Revenons au Cheikh Rached Ghannouchi, dans une interview sur les ondes de Shems FM, l’homme a paru usé, malhabile, dépassé et dans certains passages coléreux. Il esquivait les questions d’une manière peu ou pas habile, ce qui a provoqué l’indignation des intervenants qui lui ont tous fait la remarque et l’ont gêné par leurs questions car d’un coté il voulait passer pour un modéré et donc ne pas choquer et d’un autre coté il savait que ses fidèles écoutaient attentivement et qu’il ne fallait pas les décevoir en lâchant quelques principes.

Il semble dépassé par une Tunisie qui a clairement changé en 20 ans d’exil, il a passé trop d’années loin du pays qu’il cherche aujourd’hui à gouverner, De Paris à la Syrie en passant par Égypte sans oublier une vingtaine d’années à Londres… Même lorsqu’il parle de son enfance des hurlements des loups et de l’aboiement des chiens au couché du soleil, il n’arrive pas à plaire ni à se montrer intéressant. L’exemple turc qu’il n’arrête pas de vanter est loin de ressembler à notre Tunisie, car la Turquie n’est pas un régime islamiste mais plutôt un régime laïc gouverné en majorité par des musulmans modérés de l’AKP (avec l’armée aux aguets) ce qui est loin d’être l’objectif d’Ennahdha. Il se contredit en disant opter pour l’égalité des sexes et favoriser les hommes en ce qui concerne l’emploie.

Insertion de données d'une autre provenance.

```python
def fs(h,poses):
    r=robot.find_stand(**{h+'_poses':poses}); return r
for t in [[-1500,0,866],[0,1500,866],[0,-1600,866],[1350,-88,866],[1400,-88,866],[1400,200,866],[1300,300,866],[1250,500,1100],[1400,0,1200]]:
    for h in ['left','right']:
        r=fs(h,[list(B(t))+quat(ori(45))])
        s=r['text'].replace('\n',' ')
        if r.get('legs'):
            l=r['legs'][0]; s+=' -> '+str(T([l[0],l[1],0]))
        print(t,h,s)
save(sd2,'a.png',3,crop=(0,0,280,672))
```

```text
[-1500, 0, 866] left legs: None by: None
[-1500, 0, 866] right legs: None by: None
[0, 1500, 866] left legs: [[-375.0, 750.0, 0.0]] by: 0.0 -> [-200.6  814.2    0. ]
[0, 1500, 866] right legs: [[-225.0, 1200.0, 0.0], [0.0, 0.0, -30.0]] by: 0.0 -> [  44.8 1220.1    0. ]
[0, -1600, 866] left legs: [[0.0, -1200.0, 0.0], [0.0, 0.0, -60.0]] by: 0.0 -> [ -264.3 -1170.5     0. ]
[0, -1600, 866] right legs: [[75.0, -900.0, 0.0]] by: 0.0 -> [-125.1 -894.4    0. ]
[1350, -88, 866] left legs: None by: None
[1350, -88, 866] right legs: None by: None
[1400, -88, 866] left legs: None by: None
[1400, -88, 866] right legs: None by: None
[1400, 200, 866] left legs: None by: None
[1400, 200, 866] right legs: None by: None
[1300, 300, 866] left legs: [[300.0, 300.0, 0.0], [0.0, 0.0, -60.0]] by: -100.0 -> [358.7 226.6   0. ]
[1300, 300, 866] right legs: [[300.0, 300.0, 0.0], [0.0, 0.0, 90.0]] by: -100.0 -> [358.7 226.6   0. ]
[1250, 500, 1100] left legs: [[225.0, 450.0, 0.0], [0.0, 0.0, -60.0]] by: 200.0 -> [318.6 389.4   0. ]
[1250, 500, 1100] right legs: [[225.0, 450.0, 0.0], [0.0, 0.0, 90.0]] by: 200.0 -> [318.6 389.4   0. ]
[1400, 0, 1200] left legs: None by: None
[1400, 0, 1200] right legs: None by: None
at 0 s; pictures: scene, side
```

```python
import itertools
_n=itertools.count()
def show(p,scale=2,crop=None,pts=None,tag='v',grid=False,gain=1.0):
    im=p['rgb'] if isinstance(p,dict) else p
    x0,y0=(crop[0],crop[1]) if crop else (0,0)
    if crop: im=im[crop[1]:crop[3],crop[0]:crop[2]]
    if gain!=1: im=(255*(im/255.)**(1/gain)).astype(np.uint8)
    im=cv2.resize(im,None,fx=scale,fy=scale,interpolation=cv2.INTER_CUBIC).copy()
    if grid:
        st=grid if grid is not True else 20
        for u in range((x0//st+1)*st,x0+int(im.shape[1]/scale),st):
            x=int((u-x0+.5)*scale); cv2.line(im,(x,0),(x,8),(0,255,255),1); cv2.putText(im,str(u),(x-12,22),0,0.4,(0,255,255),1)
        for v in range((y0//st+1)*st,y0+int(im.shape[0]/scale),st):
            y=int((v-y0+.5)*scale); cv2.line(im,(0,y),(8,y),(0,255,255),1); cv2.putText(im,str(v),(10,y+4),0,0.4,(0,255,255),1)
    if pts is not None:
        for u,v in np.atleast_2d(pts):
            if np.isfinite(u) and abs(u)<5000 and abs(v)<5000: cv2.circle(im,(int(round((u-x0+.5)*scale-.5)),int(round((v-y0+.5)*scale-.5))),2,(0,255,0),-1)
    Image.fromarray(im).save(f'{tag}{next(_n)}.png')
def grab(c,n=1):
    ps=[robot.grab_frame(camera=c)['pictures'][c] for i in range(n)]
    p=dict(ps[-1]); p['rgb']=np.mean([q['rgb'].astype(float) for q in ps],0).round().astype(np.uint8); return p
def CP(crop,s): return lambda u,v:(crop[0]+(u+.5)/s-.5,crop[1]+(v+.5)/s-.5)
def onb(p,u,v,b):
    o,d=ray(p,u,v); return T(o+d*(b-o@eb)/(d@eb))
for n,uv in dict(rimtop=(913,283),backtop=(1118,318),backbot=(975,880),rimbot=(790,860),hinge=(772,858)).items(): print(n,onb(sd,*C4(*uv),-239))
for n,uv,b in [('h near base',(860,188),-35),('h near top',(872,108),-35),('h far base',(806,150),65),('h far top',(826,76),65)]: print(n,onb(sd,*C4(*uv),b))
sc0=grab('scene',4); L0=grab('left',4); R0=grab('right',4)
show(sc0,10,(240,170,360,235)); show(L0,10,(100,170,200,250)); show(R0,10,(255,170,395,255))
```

Comment un homme qui semble n’être que l’ombre de lui même a-t-il réussit à attirer autant de partisans et sympathisants. Pour Connaitre Cheikh Rached tout en étant Tunisien il faut avoir plus de 40 ans car Ben Ali a précipité son exil il y a 20 ans, suite à sa soi-disant implication dans des activités terroristes pour le régime ZABA et de désobéissance civile pour les militants de cette triste époque et qui méritent qu’on les mette au clair pour connaitre ce que va être la réaction d’Ennahdha si ils perdent les élections.

Comment des jeunes se sont retrouvés à idolâtrer un Leader mythique qu’ils ignoraient totalement avant le 14 janvier. Ceci s’explique peut être par l’amalgame entre politique et religion, qui fait que les choix politiques se fassent par inspirations religieuses ce qui fausse la donne car on croit choisir une religion et non un parti politique au détriment des autres, alors qu’on est tous musulmans et qu’on ne votera que des partis politiques.